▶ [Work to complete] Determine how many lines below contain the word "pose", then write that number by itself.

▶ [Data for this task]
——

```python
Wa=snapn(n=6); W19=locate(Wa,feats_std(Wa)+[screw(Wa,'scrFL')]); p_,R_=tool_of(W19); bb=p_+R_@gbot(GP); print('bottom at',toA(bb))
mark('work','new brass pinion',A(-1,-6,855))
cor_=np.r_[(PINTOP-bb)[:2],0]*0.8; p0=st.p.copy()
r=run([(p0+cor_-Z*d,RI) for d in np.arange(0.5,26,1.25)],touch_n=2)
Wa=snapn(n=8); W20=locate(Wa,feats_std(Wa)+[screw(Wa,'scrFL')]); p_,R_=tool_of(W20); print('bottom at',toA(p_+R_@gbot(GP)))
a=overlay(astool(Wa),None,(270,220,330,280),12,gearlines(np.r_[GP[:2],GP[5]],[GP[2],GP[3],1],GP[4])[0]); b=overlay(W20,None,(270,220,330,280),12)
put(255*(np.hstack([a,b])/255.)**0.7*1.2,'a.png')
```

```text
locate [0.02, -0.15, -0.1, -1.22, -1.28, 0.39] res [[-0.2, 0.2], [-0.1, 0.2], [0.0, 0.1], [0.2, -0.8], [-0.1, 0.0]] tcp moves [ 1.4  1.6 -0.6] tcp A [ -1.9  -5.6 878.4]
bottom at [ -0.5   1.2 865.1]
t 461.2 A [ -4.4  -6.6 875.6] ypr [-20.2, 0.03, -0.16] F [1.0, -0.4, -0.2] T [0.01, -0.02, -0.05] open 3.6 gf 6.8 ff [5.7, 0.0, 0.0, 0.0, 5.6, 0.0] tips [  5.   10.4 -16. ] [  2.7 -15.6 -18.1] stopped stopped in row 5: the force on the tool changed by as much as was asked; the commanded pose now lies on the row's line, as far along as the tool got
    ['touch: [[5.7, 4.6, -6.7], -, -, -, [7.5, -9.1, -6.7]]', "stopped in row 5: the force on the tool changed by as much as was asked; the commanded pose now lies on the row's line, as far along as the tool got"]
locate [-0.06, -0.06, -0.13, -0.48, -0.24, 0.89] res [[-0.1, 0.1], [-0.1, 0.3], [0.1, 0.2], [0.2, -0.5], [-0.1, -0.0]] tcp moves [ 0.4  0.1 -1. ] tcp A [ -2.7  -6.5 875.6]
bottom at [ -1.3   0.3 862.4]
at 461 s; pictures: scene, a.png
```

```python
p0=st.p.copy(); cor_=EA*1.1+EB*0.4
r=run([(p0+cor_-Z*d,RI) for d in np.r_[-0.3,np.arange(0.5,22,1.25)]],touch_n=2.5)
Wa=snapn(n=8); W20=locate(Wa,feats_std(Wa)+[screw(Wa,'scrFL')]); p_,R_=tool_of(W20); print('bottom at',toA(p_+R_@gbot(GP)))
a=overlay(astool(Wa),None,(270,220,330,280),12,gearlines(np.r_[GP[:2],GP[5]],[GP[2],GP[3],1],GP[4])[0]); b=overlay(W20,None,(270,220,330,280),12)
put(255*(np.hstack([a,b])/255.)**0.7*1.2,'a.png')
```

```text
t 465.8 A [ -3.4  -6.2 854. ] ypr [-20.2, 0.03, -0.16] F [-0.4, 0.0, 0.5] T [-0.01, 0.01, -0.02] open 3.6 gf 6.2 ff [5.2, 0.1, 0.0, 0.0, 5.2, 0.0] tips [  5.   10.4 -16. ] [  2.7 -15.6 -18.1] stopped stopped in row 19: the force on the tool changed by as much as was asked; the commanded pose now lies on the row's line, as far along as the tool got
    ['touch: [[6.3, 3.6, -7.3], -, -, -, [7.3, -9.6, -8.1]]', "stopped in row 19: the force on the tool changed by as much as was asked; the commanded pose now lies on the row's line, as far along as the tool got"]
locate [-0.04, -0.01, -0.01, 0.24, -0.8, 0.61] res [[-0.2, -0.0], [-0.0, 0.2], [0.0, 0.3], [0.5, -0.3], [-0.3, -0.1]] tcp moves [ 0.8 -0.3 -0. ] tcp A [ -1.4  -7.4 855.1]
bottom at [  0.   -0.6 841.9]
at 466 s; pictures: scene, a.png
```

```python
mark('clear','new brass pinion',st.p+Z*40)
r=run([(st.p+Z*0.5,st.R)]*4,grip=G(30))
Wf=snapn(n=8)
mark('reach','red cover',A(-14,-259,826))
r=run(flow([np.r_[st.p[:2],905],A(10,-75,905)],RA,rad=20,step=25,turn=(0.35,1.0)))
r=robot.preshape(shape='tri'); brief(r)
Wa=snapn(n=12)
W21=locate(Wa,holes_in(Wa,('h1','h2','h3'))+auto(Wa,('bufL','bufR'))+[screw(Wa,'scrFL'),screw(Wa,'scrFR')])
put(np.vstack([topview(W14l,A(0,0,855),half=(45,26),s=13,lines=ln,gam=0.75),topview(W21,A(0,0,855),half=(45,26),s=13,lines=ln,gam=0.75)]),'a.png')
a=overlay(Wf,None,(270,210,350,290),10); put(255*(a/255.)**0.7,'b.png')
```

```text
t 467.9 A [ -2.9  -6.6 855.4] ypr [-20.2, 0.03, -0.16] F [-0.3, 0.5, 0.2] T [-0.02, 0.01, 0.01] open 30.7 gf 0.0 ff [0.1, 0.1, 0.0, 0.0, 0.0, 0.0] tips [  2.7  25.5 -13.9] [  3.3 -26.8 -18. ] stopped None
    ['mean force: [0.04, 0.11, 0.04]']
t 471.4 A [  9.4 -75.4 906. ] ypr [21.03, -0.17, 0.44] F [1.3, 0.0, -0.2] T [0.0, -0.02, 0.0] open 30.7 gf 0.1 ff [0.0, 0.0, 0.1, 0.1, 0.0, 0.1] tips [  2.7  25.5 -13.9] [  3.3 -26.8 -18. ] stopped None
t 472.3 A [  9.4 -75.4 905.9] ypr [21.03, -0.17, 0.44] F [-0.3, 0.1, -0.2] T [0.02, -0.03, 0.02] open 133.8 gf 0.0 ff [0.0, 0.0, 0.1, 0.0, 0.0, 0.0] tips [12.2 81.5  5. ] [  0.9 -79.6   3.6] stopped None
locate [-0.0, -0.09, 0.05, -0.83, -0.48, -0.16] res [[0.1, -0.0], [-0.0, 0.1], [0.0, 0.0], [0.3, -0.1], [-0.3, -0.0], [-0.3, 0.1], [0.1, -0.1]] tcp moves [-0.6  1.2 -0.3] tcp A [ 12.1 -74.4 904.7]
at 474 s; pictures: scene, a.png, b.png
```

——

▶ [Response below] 4